Britain is on track for a V-shaped recovery as the economy rebounds from the lockdown far faster than expected, the Bank of England’s chief economist has said.
Andy Haldane said the country was already two months into the recovery and that the depth of the coronavirus recession was likely to be less than half as bad as the Bank had feared in May.
Real-time data on payments, traffic flow, energy use and business surveys suggested that “the recovery has come somewhat sooner, and has been materially faster, than in the [Bank’s] May scenario — indeed than any other mainstream macroeconomic forecaster”, Mr Haldane said.
Policymakers and economists have grown increasingly gloomy in the past few months. After initially predicting that the recession would be V-shaped, or short and sharp, they have lowered expectations, warning of a slow U-shaped recovery, a “W” caused by a second rise in cases or even an “L”, where the recession is prolonged.
Mr Haldane emphasised that the economy was still facing an unprecedented collapse and that a steep rise in unemployment posed a threat to a swift rebound, but he remained optimistic. “Both the UK and the global economies are already well into the recovery phase. The UK’s recovery is more than two months old,” he said on a Bank webinar.

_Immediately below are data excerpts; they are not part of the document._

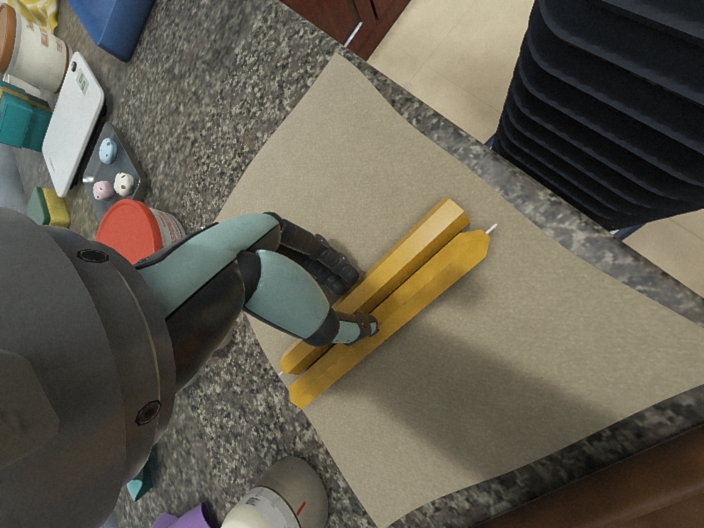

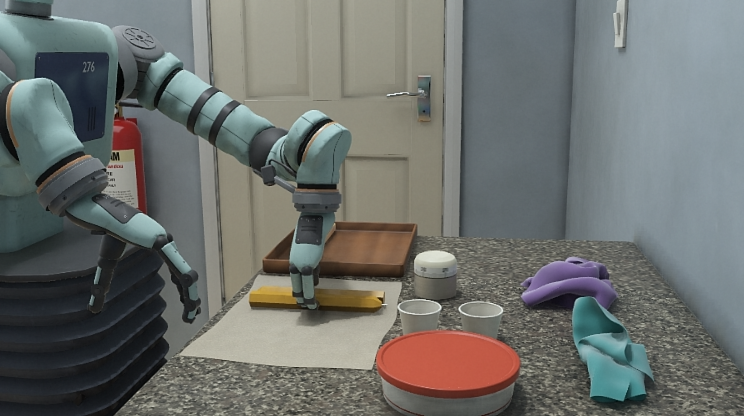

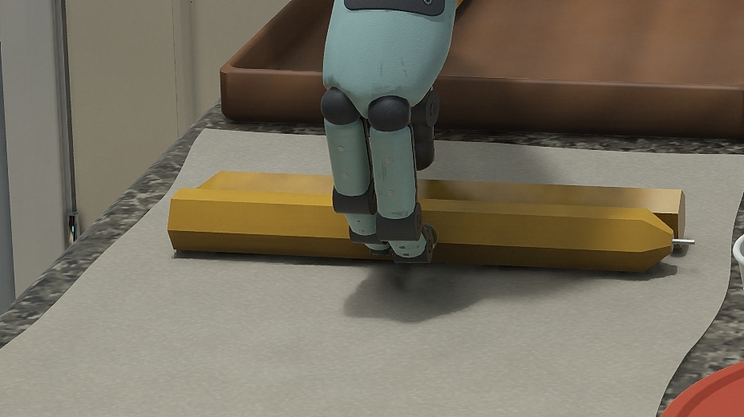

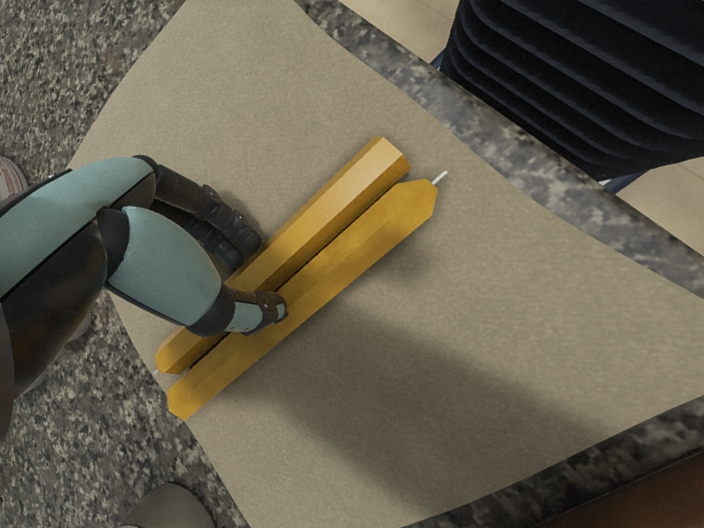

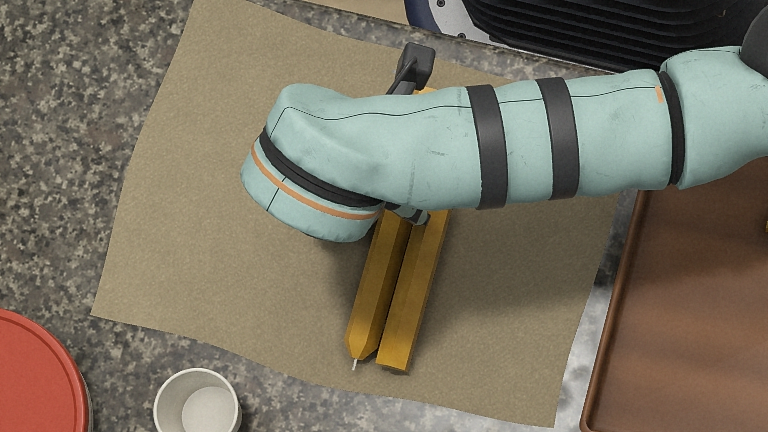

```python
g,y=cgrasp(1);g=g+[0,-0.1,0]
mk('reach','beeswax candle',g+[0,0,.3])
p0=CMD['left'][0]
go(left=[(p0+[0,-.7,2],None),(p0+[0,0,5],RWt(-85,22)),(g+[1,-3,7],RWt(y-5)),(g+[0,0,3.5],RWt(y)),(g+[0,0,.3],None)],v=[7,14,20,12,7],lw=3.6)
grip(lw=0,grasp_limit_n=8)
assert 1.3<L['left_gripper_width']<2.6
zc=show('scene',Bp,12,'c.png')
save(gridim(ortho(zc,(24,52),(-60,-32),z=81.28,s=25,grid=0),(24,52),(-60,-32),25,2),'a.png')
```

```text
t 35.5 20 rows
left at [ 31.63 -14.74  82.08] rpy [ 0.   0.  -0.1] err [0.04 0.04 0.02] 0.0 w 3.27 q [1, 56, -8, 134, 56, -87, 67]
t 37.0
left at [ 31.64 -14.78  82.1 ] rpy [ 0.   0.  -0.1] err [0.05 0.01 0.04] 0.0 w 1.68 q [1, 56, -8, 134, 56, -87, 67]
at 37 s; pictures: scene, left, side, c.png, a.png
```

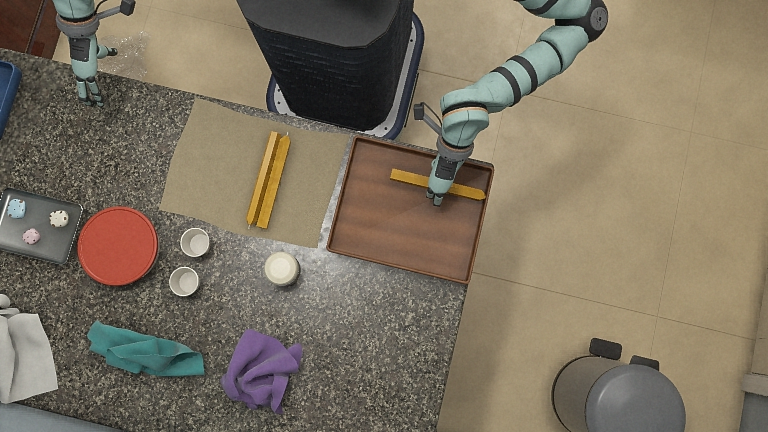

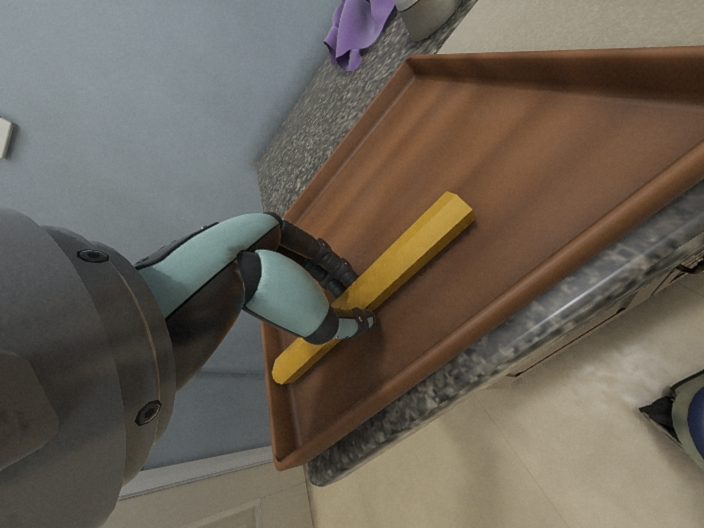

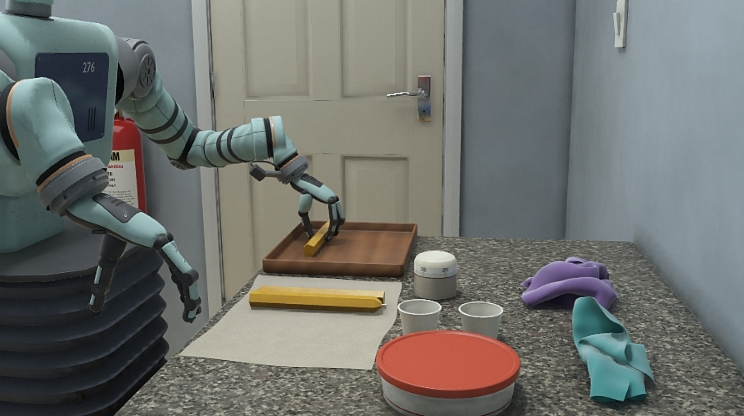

Boris Johnson said yesterday that the economy was at a critical moment as the government’s furloughing scheme was wound down. “We’re waiting as if between the flash of lightning and the thunderclap with our hearts in our mouths for the full economic reverberations to appear,” he said.
The prime minister declined to estimate how many jobs could be lost but warned that the post-pandemic crisis would be worse than the 2008 financial crash. “I’m not going to pretend that this is going to be without real, real difficulty and real, real bumps,” he said.
He refused to rule out breaking the Conservative manifesto pledge not to raise income tax, national insurance or VAT. Asked wether taxes could rise to pay the cost of coronavirus, he said: “You know where my instincts are, what I would like to do. They are, of course, to cut taxes wherever you possibly can, but the difficulty we have is that we have a generational challenge now.”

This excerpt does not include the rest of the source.